Пришел отец. Он холодно поздоровался с девушкой. Отец обычно радовался гостям и делал все, чтобы им было хорошо. А тут молча поел, кидая угрюмые взгляды на Агнес, и так же молча вполз в спальный полог. Он долго кряхтел и что-то бормотал. Девушка притихла, почувствовав, что хозяин яранги не одобряет ее прихода. Желая загладить впечатление от неприветливости отца, Вэкэт заговорил. Он рассказывал о жизни стойбища, об оленях, потом пустился в школьные воспоминания.
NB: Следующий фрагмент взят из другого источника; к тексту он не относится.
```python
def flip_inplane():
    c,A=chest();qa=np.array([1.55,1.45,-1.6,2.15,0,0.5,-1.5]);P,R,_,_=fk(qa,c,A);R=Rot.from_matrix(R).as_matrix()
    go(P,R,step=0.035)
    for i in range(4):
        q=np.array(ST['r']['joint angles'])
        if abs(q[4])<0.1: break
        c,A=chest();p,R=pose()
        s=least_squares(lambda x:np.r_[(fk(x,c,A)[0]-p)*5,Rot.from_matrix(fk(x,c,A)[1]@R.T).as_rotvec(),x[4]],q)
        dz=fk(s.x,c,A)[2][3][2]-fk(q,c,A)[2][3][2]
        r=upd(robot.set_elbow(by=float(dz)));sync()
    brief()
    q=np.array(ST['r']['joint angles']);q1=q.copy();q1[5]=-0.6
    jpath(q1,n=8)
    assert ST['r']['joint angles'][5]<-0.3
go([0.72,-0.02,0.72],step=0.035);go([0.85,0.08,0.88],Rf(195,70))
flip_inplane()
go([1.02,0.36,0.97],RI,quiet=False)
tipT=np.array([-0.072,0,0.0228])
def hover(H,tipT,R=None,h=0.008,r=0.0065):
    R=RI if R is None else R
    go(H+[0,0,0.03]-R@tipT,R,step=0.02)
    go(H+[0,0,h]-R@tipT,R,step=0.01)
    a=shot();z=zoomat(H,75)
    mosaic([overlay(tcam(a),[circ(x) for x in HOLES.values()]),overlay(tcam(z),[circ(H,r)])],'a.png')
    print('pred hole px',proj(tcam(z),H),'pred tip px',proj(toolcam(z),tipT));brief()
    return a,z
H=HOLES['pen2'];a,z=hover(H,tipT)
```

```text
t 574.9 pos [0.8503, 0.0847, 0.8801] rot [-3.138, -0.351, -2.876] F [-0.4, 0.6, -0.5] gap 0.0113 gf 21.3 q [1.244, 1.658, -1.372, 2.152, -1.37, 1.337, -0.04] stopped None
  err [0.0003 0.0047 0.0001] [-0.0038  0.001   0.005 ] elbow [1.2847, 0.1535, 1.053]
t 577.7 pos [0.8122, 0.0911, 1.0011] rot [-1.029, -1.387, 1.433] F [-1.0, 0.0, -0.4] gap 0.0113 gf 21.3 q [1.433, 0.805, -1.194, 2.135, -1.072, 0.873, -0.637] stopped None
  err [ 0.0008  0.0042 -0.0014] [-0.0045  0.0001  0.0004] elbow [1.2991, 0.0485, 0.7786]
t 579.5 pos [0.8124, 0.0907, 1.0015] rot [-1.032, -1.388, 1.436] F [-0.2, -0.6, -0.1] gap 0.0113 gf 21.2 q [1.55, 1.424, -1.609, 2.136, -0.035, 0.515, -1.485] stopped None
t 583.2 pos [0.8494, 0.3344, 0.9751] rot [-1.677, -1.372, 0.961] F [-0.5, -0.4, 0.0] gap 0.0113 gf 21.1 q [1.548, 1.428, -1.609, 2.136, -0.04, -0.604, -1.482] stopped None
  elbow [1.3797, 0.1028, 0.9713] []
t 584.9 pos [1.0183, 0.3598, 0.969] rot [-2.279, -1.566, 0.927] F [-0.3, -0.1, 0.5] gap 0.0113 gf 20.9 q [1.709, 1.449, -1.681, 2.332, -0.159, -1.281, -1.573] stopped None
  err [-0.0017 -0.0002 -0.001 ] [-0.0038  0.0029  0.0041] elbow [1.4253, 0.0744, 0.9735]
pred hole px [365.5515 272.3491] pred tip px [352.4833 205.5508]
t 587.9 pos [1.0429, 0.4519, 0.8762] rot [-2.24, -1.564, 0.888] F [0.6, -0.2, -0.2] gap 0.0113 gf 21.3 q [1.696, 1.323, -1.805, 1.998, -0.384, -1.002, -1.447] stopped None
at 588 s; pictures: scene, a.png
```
Был уже поздний час. Вэкэт и Агнес вышли пройтись по ночному стойбищу. Пока шли вдоль ряда яранг, Вэкэт думал, где поместить в тесном пологе девушку. Конечно, можно уложить ее в Красной палатке, но, во-первых, она пришла в гости к нему, а во-вторых, в Красной палатке холодно.
Вернувшись в ярангу, Вэкэт увидел, что там уже все было приготовлено. Для гостьи мать постелила пушистую оленью шкуру, а вместо одеяла – пыжиковый ковер, пушистый и легкий как пух.
– Извините нас, – смущенно сказал Вэкэт, – но мы ничего лучшего не можем предложить. Так мы живем, так и принимаем гостей.
– Как вам не стыдно, Роман! – искренне возмутилась Агнес. – Я очень рада! Пожалуйста, не надо делать ничего для меня специально.
Агнес и Вэкэт легли рядом. Отец с матерью долго не могли заснуть, обеспокоенные присутствием необычной гостьи. Долго не спал и сам Вэкэт. Он боялся пошевельнуться, чтобы не спугнуть сон соседки.
Агнес заснула сразу. Спала она спокойно. Иногда она шевелилась, и тогда Вэкэт боялся даже дышать. Он старался подальше отодвинуться, насколько позволяло тесное помещение.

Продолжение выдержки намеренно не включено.